The metal plate disposed opposite to the printed wiring board becomes a part of the case, and also acts as a reflection plate that also serves as a shield for unnecessary radiation generated by the mismatch of the power supply pattern of the printed wiring board. It does not affect the radiation characteristics from the pattern.

[0018]

According to the present invention, the parts other than the antenna element can be completed with an inexpensive double-sided printed circuit board, the cost of the planar antenna can be greatly reduced, and the size of the power supply pattern is small and the size is small. Can be realized. In addition, since the characteristics of the microstrip antenna can be inspected, measured, adjusted, and then mounted on a printed circuit board, it is easy to assemble the planar antenna as designed, and the number of adjustment steps after assembly is unnecessary. Since the power supply conductor pattern of the printed circuit board is sandwiched between the metal plate and the ground conductor, unnecessary radiation can be prevented, and a planar antenna with stable characteristics can be obtained.

[0019] Furthermore, with a simple structure in which the female screw is fixed to the metal plate, the female screw can be fixed only by screwing it into the male screw, and the installation place is less restricted. In addition, it is easy to attach the camera to a movable support such as a tripod for a camera, and it is also easy to install the camera while adjusting the direction so as to maximize the directivity.

[Brief description of the drawings]

FIG. 1 is a plan view showing an embodiment of the present invention.

FIG. 2 is a front view showing an embodiment of the present invention.

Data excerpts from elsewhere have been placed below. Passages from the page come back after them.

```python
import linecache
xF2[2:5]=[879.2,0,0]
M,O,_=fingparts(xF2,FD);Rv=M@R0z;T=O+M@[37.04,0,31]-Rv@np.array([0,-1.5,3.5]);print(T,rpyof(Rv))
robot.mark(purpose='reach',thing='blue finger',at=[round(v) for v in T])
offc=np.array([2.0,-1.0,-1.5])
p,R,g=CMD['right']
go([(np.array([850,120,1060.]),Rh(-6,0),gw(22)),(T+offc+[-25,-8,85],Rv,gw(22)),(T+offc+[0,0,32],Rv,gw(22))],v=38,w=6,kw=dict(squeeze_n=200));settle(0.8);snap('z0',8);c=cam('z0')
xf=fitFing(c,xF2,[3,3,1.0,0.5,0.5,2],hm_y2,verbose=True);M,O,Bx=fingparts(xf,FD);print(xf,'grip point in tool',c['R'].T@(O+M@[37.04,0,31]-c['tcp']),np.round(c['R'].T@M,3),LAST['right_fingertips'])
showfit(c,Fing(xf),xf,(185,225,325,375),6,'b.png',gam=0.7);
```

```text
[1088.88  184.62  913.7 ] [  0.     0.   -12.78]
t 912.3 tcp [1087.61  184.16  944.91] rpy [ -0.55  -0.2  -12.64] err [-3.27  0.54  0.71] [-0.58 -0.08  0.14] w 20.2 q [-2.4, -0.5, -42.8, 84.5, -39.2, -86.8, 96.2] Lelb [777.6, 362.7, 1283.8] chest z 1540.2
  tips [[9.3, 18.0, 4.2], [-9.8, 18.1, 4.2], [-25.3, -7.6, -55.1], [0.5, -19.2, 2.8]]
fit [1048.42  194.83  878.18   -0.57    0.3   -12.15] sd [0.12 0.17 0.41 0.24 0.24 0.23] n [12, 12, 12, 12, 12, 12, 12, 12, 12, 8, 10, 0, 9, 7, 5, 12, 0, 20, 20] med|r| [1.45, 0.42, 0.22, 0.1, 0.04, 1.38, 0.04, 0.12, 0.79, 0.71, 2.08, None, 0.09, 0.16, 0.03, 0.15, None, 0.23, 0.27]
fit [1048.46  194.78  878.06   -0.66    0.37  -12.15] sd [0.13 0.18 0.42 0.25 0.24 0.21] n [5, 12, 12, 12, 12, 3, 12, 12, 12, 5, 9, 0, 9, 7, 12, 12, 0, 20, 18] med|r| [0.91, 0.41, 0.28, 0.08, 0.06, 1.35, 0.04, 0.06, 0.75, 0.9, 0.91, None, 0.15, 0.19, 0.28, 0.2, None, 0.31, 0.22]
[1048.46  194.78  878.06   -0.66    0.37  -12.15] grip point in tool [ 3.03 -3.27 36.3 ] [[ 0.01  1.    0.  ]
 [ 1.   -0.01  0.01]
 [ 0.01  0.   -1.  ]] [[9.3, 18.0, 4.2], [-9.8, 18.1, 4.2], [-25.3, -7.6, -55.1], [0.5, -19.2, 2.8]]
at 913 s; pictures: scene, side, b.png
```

FIG. 3 is a perspective view showing another embodiment of the present invention.

[Explanation of symbols]

 30: Planar antenna 11: Printed wiring board 13: Microstrip antenna 34: Tripod 15: Metal plate 36: Head 17, 37: Coaxial line 19: Female screw 20: Radome

──────────────────────────────────────────────────続 き Continued on the front page (51) Int.Cl. ⁶ Identification code FI H01Q 21/06 H01Q 21/06

Claims (3)

[Claims] 1. A power supply pattern extending from a coaxial line power supply point to a power supply point of a plurality of antenna elements on one surface, a power supply substrate having a conductor ground pattern on an opposite surface, a radiation electrode on a surface of a dielectric substrate, Equipped with a ground electrode on the back, the ground electrode is connected to the ground pattern of the power supply board,
A plurality of antenna elements mounted on the power supply board with the power supply point of the radiation electrode connected to the end of the power supply pattern on the power supply board; a metal plate disposed at a position facing the power supply pattern on the power supply board at an interval; A planar antenna with a female screw attached to a metal plate and opening outward. 2. A feeder pattern of a conductor extending from a coaxial feeder to a feeder of a plurality of antenna elements on one surface, a feeder substrate provided with a grounding pattern of the conductor on an opposite surface, a radiation electrode on a surface of the dielectric substrate, Equipped with a ground electrode on the back, the ground electrode is connected to the ground pattern of the power supply board,
A plurality of antenna elements mounted on the power supply board with the power supply point of the radiation electrode connected to the end of the power supply pattern on the power supply board; a metal plate disposed at a position facing the power supply pattern on the power supply board at an interval; A planar antenna comprising a female screw attached to a metal plate and opening outward, and a radome attached to the metal plate and covering the antenna element and the power supply board. 3. The planar antenna according to claim 1, wherein the female screw is screwable with a male screw of a tripod head for a camera.